Soil Liquefaction during Earthquakes
Despite wide uses of stress-based approach in evaluating soil liquefaction, the energy dissipated by liquefiable soil can serve as a fundamental index of liquefiability as it combines the effects of amplitude, duration, frequency, and irregularity of earthquake waves. This research uses an energy-based method to estimate excess pore pressure buildup without pore water pressure transducers.

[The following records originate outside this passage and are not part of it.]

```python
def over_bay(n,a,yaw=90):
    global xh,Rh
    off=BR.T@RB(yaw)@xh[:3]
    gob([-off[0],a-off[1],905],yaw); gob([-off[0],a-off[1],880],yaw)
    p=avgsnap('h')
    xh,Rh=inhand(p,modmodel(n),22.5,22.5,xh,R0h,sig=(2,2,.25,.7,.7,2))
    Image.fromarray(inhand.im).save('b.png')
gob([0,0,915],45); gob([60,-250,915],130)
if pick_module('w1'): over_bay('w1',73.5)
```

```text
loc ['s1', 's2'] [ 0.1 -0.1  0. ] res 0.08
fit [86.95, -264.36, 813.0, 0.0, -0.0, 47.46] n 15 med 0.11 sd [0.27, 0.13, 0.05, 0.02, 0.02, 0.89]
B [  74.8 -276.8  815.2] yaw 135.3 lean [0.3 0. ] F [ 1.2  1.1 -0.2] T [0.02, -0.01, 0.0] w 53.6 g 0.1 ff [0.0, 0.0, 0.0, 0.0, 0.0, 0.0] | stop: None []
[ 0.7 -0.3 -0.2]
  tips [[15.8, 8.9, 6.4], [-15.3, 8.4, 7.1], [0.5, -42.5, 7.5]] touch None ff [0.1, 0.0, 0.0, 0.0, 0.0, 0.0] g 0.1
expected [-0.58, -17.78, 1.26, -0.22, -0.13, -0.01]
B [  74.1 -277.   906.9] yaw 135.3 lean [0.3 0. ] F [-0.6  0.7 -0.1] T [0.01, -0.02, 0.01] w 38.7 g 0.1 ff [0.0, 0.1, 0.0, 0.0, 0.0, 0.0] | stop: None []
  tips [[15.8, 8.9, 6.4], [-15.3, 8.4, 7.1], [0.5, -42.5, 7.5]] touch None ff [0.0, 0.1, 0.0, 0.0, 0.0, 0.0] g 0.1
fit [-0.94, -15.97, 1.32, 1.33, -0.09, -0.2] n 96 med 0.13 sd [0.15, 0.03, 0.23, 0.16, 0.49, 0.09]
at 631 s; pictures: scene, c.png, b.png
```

Earthern Dams/Levees - Cracking and Concentrated Leak Erosion Mechanisms due to Seismic Fault Rupture
Seismic fault activities shaped valleys, giving rise to river channels where dams are typically located in accordance with these natural formations. The resulting vertical offsets also have the potential to cause CLE problems, particularly through cracks at the dam crest. The progression of CLE, however, hinges on factors such as applied hydraulic stress, erodibility, and the swelling properties of the soil. This study investigates dams situated on active faults with two key aspects: 1) estimating the crack dimensions given an amount of vertical offset by understanding crack propagation mechanisms and 2) examining the potential considering the erodibility and swelling properties of the soil along with the crack dimensions. Triaxial, swell, erosion, and beam bending tests are performed to understand the fundamental soil behavior and their properties. Centrifuge and numerical modeling explore crack propagation and CLE mechanism of levees.
Research Methodology
Research methodology is all about creating reliable data and processing them effectively and efficiently. Our current research methodologies include experimental, numerical, analytical modeling and use data from earthquake case histories. We have numerous experiences in centrifuge modeling that have produced reliable test data for validating numerical simulations and analytical modeling. The validated numerical models were used to conduct sensitivity analyses, and the validated analytical models provided closed-form solutions and insights on the physical meaning of system dynamic mechanisms. We also utilize earthquake case histories, given the advantage of being able to investigate the actual phenomena of system responses and their consequences. Centrifuge data and data relevant to earthquake case histories are easily accessible through public databases such as DesignSafe, Kik-net, and CESMD, which we plan to continue utilizing to obtain reliable data for future research. Finally, we will incorporate probabilistic approaches into our future research. Upon accumulating big data, we will use a probabilistic approach to reveal the reliability, trend, and distribution of the dataset, to which we will incorporate machine learning to predict output responses per given input parameters. All these methodologies combined will expand our research into risk assessment and comprehensive hazard analysis.